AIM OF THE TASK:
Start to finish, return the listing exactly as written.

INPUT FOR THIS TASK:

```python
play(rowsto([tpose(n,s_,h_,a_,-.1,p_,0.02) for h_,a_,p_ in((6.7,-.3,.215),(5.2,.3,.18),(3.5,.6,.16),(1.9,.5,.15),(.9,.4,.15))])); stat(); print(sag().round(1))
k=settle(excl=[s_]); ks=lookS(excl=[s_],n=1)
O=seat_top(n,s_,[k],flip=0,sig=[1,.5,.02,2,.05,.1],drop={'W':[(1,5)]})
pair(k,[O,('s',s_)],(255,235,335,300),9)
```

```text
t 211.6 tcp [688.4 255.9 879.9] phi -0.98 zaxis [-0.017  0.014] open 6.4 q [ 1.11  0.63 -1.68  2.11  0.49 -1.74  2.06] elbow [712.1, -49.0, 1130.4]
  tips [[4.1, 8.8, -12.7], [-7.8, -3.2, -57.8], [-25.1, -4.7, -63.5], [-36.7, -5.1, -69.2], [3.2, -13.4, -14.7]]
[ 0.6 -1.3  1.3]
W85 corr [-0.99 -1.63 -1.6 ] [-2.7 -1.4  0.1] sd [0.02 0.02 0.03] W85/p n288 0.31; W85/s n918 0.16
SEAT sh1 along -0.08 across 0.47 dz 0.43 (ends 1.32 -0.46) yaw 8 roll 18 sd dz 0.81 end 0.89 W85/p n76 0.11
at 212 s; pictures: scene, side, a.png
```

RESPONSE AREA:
```python
play(rowsto([tpose(n,s_,h_,a_,-.1,p_,0.02) for h_,a_,p_ in((6.7,-.3,.215),(5.2,.3,.18),(3.5,.6,.16),(1.9,.5,.15),(.9,.4,.15))])); stat(); print(sag().round(1))
k=settle(excl=[s_]); ks=lookS(excl=[s_],n=1)
O=seat_top(n,s_,[k],flip=0,sig=[1,.5,.02,2,.05,.1],drop={'W':[(1,5)]})
pair(k,[O,('s',s_)],(255,235,335,300),9)
```

```text
t 211.6 tcp [688.4 255.9 879.9] phi -0.98 zaxis [-0.017  0.014] open 6.4 q [ 1.11  0.63 -1.68  2.11  0.49 -1.74  2.06] elbow [712.1, -49.0, 1130.4]
  tips [[4.1, 8.8, -12.7], [-7.8, -3.2, -57.8], [-25.1, -4.7, -63.5], [-36.7, -5.1, -69.2], [3.2, -13.4, -14.7]]
[ 0.6 -1.3  1.3]
W85 corr [-0.99 -1.63 -1.6 ] [-2.7 -1.4  0.1] sd [0.02 0.02 0.03] W85/p n288 0.31; W85/s n918 0.16
SEAT sh1 along -0.08 across 0.47 dz 0.43 (ends 1.32 -0.46) yaw 8 roll 18 sd dz 0.81 end 0.89 W85/p n76 0.11
at 212 s; pictures: scene, side, a.png
```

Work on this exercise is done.